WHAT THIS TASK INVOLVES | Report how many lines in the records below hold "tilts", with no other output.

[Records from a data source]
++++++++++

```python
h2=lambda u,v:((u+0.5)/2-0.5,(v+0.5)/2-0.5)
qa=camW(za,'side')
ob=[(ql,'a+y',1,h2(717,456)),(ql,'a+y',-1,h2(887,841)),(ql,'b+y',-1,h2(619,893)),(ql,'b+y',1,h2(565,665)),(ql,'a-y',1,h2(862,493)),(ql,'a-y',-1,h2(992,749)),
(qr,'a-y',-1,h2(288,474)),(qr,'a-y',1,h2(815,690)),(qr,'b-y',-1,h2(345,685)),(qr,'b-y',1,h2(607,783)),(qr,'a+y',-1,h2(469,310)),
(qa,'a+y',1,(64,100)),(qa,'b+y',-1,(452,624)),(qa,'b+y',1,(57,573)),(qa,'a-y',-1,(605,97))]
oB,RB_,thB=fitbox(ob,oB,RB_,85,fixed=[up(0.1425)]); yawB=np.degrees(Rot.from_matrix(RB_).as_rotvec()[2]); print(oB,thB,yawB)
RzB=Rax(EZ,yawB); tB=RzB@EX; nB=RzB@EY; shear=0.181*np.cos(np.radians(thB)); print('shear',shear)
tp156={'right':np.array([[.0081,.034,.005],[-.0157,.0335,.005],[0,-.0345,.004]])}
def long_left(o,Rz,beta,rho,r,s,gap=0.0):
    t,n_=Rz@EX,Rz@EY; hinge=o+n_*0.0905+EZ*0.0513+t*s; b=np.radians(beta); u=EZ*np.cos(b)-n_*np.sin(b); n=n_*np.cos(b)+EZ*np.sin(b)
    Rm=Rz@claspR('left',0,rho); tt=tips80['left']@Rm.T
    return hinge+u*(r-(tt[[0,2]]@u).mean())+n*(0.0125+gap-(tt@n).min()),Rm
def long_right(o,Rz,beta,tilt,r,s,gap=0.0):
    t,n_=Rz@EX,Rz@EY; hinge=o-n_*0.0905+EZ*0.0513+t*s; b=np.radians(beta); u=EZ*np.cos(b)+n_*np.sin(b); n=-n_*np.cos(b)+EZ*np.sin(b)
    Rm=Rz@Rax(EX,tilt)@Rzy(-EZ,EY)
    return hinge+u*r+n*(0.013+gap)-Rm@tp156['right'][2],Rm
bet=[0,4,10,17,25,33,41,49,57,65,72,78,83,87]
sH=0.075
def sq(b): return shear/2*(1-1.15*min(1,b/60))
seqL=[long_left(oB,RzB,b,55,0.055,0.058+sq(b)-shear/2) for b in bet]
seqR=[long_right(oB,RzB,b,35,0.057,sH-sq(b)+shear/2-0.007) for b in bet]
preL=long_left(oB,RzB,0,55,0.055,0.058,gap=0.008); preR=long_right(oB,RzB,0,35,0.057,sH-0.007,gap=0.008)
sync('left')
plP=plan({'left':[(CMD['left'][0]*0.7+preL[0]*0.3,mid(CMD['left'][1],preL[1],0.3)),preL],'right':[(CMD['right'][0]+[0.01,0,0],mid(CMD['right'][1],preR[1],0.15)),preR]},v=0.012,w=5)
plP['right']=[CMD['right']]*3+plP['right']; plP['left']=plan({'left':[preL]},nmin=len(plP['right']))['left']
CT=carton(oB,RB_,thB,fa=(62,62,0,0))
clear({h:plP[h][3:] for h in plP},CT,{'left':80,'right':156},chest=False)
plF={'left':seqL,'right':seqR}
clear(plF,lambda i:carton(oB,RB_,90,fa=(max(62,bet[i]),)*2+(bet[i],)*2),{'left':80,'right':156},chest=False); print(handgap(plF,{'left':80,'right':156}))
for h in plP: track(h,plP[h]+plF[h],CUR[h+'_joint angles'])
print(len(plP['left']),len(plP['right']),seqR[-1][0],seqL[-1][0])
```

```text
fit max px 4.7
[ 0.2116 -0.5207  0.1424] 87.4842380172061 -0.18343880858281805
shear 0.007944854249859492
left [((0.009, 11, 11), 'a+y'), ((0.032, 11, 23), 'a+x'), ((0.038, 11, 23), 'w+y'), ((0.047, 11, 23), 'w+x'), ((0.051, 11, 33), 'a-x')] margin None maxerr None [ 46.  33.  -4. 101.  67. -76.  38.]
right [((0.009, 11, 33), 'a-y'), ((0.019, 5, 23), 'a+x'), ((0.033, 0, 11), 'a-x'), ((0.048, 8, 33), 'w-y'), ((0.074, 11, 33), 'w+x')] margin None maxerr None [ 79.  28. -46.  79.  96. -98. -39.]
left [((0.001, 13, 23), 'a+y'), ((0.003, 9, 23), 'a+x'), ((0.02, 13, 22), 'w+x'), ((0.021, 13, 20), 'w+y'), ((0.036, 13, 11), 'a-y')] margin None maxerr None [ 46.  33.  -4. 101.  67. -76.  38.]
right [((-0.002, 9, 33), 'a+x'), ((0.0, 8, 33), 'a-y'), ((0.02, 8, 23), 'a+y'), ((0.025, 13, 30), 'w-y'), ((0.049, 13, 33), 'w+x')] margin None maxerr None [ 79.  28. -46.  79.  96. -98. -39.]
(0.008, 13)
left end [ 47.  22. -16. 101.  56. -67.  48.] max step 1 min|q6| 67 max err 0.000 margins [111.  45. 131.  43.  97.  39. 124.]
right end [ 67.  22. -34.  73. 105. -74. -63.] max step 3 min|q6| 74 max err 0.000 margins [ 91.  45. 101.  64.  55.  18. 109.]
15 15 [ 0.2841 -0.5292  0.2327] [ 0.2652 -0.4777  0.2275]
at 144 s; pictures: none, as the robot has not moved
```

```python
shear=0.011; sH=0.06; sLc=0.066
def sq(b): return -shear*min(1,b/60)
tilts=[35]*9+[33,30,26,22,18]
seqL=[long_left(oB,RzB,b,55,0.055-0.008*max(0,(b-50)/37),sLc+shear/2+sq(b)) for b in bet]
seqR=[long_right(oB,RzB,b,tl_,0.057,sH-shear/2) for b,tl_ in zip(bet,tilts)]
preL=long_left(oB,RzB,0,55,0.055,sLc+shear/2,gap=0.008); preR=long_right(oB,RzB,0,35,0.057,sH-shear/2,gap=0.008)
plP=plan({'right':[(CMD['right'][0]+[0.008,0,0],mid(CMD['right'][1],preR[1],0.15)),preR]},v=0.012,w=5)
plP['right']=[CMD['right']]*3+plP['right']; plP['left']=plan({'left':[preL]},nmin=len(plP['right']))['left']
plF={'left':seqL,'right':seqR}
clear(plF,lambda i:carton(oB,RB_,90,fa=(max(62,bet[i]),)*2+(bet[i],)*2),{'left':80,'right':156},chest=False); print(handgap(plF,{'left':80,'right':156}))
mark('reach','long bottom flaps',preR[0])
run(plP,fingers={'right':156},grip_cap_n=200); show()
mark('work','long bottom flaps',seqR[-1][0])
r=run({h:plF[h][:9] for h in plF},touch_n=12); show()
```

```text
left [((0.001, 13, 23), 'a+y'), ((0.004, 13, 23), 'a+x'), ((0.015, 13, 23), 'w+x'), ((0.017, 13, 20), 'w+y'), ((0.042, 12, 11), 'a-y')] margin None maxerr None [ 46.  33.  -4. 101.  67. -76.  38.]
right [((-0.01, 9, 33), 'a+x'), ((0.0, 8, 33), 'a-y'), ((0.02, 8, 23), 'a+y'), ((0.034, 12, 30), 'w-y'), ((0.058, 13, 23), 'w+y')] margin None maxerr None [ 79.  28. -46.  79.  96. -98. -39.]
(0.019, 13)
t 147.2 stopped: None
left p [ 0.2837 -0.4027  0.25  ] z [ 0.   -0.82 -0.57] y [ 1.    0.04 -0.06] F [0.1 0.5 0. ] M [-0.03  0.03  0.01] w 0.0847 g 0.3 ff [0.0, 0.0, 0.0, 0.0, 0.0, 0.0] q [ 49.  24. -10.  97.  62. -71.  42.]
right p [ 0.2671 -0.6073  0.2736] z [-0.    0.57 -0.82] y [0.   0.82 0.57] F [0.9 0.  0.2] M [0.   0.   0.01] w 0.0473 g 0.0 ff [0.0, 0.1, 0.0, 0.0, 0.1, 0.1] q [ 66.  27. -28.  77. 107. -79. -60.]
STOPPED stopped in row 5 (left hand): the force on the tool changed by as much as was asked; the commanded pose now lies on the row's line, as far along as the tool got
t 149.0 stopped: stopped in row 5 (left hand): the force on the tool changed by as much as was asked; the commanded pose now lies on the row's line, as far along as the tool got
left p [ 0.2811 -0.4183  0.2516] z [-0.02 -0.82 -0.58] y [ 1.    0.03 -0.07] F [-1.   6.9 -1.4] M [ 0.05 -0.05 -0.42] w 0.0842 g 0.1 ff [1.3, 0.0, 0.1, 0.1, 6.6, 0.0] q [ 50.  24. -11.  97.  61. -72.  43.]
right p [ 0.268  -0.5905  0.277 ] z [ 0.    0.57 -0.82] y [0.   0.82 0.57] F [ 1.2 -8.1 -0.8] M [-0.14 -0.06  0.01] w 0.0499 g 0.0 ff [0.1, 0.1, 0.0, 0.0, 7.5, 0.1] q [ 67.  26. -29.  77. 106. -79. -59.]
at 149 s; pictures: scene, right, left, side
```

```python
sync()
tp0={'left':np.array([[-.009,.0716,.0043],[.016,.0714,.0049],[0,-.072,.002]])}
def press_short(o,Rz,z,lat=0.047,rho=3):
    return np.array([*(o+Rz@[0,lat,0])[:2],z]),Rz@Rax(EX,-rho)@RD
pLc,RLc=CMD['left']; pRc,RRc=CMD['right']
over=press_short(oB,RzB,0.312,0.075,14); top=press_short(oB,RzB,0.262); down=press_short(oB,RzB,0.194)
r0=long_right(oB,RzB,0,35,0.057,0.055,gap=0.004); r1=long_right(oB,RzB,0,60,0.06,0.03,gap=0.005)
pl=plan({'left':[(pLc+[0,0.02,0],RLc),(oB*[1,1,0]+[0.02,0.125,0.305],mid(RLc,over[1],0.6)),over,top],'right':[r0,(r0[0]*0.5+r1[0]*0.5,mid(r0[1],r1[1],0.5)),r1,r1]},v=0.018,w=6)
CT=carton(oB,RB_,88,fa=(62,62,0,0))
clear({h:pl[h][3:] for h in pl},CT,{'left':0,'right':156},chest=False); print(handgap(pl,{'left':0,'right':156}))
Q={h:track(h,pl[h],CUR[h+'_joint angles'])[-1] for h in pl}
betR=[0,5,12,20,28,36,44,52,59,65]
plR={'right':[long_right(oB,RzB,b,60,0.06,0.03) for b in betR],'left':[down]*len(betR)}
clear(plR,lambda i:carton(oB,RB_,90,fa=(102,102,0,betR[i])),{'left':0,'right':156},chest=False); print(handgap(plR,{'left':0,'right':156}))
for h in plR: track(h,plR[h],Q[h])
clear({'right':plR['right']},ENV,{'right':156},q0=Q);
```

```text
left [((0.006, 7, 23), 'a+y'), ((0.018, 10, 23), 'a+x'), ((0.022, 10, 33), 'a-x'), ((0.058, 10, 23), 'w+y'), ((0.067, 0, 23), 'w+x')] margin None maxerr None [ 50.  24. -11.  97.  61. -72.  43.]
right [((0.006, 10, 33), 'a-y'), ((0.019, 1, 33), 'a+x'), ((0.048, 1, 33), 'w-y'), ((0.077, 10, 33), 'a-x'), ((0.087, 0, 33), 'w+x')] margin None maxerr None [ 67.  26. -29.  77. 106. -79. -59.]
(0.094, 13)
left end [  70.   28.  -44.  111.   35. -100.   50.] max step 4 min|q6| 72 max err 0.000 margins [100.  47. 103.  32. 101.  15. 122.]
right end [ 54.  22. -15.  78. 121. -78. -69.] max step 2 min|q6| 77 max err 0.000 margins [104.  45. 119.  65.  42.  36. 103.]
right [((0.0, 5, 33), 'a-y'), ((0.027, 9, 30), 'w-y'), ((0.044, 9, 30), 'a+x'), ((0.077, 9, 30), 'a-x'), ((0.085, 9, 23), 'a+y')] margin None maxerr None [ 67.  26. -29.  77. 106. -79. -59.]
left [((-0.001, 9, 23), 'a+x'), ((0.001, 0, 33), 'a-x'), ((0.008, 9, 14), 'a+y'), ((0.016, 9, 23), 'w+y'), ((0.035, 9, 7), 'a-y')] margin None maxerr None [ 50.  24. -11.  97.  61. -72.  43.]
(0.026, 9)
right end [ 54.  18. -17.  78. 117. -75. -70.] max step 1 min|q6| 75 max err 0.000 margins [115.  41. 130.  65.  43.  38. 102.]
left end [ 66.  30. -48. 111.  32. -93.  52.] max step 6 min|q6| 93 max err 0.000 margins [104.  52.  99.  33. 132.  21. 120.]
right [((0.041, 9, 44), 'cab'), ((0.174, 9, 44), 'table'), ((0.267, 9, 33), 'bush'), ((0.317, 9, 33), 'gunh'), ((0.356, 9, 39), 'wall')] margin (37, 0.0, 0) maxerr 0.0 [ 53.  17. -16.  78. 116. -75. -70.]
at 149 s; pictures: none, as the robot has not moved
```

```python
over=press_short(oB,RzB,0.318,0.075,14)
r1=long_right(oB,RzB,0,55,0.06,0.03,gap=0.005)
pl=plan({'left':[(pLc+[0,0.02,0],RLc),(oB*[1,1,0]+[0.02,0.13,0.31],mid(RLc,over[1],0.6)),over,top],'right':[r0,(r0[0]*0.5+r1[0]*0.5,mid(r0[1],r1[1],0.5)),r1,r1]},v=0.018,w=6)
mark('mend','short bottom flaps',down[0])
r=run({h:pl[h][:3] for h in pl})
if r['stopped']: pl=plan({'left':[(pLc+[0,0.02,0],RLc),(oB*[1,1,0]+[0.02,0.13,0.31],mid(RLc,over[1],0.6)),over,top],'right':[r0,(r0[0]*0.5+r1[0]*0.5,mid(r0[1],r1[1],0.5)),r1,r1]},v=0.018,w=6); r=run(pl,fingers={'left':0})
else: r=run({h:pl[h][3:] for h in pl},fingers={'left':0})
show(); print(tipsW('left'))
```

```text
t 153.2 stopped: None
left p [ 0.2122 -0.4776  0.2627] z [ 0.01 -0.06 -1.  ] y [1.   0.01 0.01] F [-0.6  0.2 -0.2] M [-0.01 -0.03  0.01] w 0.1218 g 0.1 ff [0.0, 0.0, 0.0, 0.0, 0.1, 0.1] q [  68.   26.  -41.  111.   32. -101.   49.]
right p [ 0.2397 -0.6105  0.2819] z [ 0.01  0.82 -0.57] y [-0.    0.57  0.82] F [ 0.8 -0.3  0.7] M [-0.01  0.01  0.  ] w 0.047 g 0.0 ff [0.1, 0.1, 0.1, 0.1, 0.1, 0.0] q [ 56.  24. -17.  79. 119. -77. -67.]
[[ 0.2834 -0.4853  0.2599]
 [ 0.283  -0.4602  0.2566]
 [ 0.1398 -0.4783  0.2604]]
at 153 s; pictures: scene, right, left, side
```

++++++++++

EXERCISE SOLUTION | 2